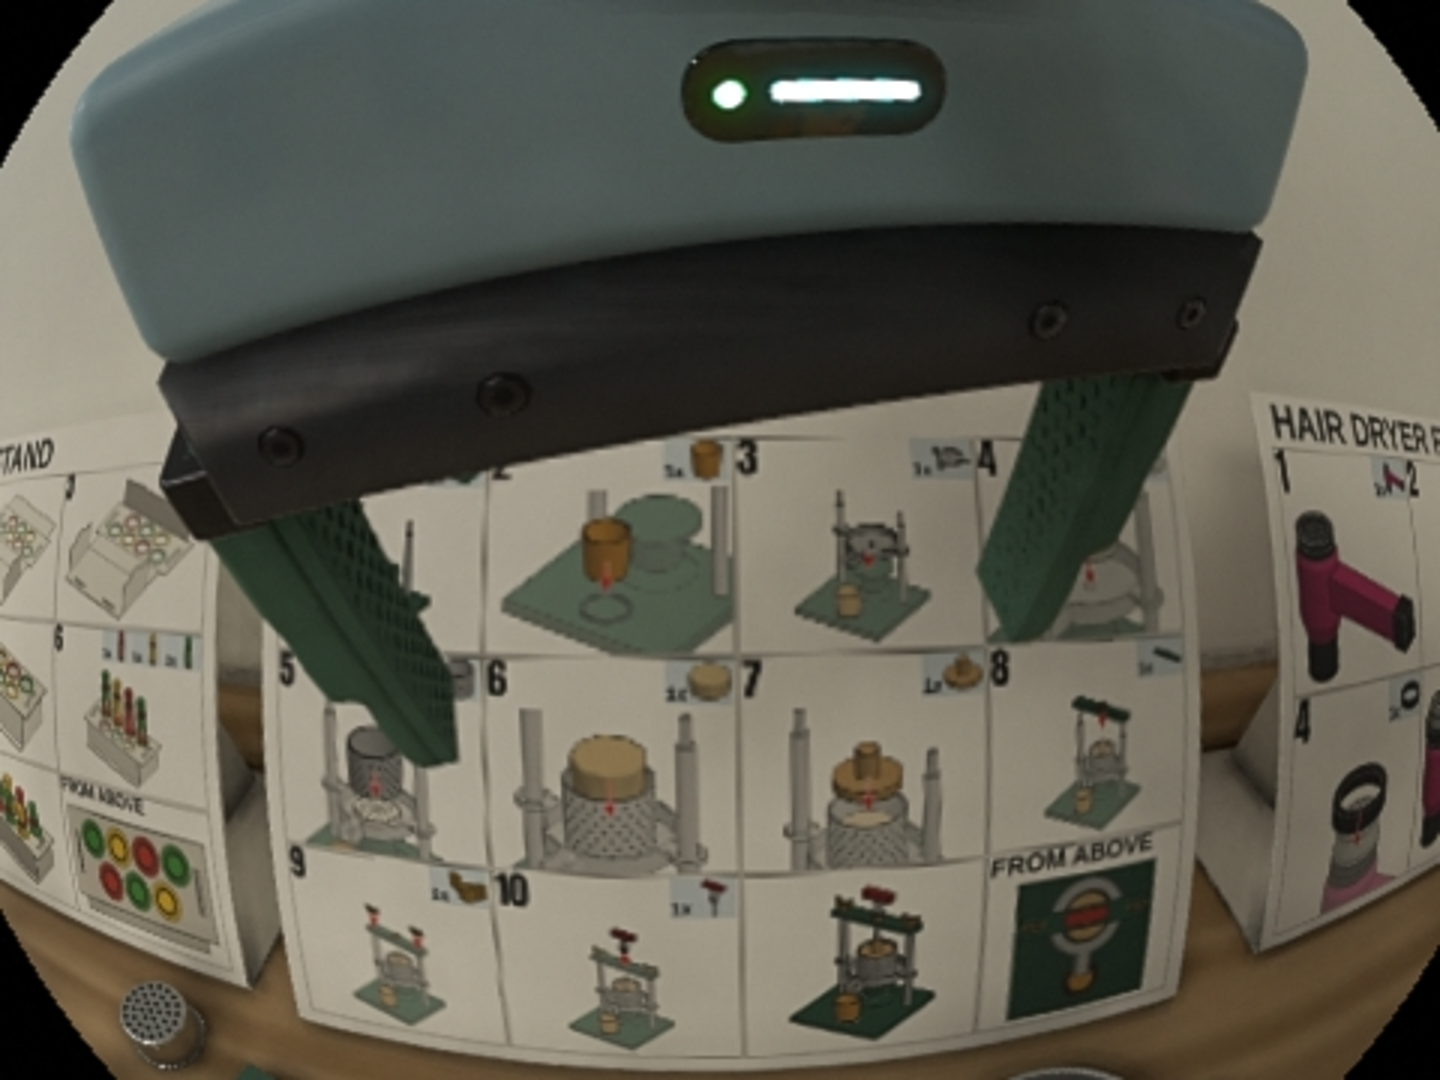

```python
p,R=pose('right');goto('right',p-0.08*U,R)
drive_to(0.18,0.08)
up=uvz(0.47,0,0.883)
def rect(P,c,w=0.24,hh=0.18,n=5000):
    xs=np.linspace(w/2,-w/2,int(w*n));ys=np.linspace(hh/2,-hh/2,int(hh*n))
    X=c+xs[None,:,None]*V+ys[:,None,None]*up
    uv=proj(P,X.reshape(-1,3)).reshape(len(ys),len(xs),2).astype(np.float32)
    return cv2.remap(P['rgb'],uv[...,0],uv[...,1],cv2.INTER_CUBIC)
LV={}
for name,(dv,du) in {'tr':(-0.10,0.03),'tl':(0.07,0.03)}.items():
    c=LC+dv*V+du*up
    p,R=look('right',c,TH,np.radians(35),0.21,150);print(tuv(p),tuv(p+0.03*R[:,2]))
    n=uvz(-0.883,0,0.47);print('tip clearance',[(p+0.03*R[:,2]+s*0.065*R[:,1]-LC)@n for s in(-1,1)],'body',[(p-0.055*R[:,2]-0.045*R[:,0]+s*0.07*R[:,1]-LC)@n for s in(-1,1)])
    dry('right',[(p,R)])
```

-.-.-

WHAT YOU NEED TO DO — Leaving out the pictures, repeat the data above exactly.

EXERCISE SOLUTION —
```python
p,R=pose('right');goto('right',p-0.08*U,R)
drive_to(0.18,0.08)
up=uvz(0.47,0,0.883)
def rect(P,c,w=0.24,hh=0.18,n=5000):
    xs=np.linspace(w/2,-w/2,int(w*n));ys=np.linspace(hh/2,-hh/2,int(hh*n))
    X=c+xs[None,:,None]*V+ys[:,None,None]*up
    uv=proj(P,X.reshape(-1,3)).reshape(len(ys),len(xs),2).astype(np.float32)
    return cv2.remap(P['rgb'],uv[...,0],uv[...,1],cv2.INTER_CUBIC)
LV={}
for name,(dv,du) in {'tr':(-0.10,0.03),'tl':(0.07,0.03)}.items():
    c=LC+dv*V+du*up
    p,R=look('right',c,TH,np.radians(35),0.21,150);print(tuv(p),tuv(p+0.03*R[:,2]))
    n=uvz(-0.883,0,0.47);print('tip clearance',[(p+0.03*R[:,2]+s*0.065*R[:,1]-LC)@n for s in(-1,1)],'body',[(p-0.055*R[:,2]-0.045*R[:,0]+s*0.07*R[:,1]-LC)@n for s in(-1,1)])
    dry('right',[(p,R)])
```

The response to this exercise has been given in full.